Carrie Hunt, executive vice president of government affairs and general counsel at the National Association of Federal Credit Unions (NAFCU), says the right to offset is covered in the Federal Credit Union Act’s Section 107(11).
“One significant exception to this rule is credit card accounts,” she says.
If it’s spelled out in the account agreement, the right to offset applies to credit unions’ mortgages, car loans, small-dollar loans and other signature loans, she said.
“It certainly is a tool, and it’s important for credit union members to be aware of it,” she says. “It’s not the preferred course of action. It’s the last resort.”
How to protect yourself from the right to offset
“It’s so rare for consumers to be aware that their financial institution has the right to offset until it’s already too late and their money has been snatched away to pay off the outstanding debt,” Ridout says.
“If they knew, they surely would have parked savings to a different institution where they didn’t have debt obligations.”
If you have debts you worry you may not be able to keep up with, set up a new account with another institution and update your employer and any other payees with the new information. This includes any government benefits you receive.
“If you really want peace of mind, read your contract and loan agreement to find out if the clause is in there,” Bossler says. If a “right to offset” clause is elusive, pick up the phone or visit your branch to understand the specifics, she says.
Talk to your bank or credit union
The experts agree the right to offset is often applied when all else fails, so if you foresee financial trouble, call your creditor.
Hunt says credit unions are often very understanding of financial issues.
Your bank may not know you’ve lost your job or had to pay for emergency expenses. Explain your problem, and your financial institution may come up with a solution, she says.
They could let you defer a payment to the end of your loan or change a due date, Bossler says.
“The biggest mistake people make during financial hardship is that they put their head in the sand and let things fall how they fall,” she says.
|How three big banks handle the right to offset|
Wells Fargo: “We have the right to apply funds in your accounts to any debt you owe us,” Wells Fargo’s consumer account agreement (updated April 24, 2017) states. “When we setoff a debt you owe us, we reduce the funds in your accounts by the amount of the debt. We are not required to give you any prior notice to exercise our right of setoff.
“A ‘debt’ includes any amount you owe individually or together with someone else both now or in the future. It includes any overdrafts and our fees. We may setoff for any debt you owe us that is due or past due as allowed by the laws governing your account. ... Our right to setoff extends to any federal or state benefit payments (including Social Security benefits) deposited to your account.”
SunTrust: “If you owe SunTrust money as a borrower, guarantor or otherwise, and it becomes due, the bank shall have the right under the law … to use the money from your account to pay the debt even if withdrawal results in an interest penalty, dishonor of checks or other unavailability of funds,” SunTrust’s rules and regulations state.

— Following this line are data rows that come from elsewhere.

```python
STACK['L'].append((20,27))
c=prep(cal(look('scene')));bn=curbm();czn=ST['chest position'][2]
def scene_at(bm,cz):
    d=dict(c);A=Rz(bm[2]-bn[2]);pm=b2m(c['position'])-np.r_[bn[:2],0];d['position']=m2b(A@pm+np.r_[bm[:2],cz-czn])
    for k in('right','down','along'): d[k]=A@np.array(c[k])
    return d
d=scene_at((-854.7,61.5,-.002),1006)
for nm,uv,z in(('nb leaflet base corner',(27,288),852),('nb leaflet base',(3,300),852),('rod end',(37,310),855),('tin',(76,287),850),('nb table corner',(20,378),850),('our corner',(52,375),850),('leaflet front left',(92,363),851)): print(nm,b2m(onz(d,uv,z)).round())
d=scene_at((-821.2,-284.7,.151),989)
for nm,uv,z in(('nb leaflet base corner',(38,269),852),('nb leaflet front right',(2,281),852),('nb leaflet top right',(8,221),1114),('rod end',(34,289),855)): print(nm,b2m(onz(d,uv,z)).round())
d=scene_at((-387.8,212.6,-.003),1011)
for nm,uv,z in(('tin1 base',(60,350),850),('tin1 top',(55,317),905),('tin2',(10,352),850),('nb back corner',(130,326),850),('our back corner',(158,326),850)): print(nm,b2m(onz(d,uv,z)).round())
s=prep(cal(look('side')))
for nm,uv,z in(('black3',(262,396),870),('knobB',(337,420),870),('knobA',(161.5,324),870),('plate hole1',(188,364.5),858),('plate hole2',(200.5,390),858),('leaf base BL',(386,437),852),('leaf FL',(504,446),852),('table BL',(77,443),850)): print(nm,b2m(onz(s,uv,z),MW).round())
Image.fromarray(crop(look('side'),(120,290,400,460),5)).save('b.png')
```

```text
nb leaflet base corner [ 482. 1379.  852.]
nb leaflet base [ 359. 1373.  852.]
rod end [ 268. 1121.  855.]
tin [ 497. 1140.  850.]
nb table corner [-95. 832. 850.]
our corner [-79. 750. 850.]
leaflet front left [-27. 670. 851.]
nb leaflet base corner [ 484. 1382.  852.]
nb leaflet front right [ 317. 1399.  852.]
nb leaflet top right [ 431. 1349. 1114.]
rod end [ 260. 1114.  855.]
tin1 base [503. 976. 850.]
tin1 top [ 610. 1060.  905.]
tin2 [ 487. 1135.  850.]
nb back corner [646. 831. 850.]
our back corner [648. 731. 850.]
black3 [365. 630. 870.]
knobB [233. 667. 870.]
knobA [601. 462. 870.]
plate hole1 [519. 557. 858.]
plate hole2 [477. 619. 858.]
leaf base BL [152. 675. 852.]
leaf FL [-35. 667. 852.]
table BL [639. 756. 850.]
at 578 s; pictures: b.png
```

“You agree that such a right includes the bank’s right to use proceeds from government benefits, including Social Security, to pay such debts, including overdrafts and account fees.”
SunTrust spokeswoman Angela Amberg said in an email, “We review each situation individually taking into account the circumstances and type of loan or account” before the right to offset is typically triggered.
Bank of America: “We may take or setoff funds in any or all of your accounts with us and with our affiliates for direct, indirect and acquired obligations that you owe us, regardless of the source of funds in an account. This provision does not apply to IRA or tax-qualified retirement accounts, to consumer credit card obligations or where otherwise prohibited by law,” the deposit agreement terms state.
“Your accounts include both accounts you own individually and accounts you own jointly with others,” the agreement adds.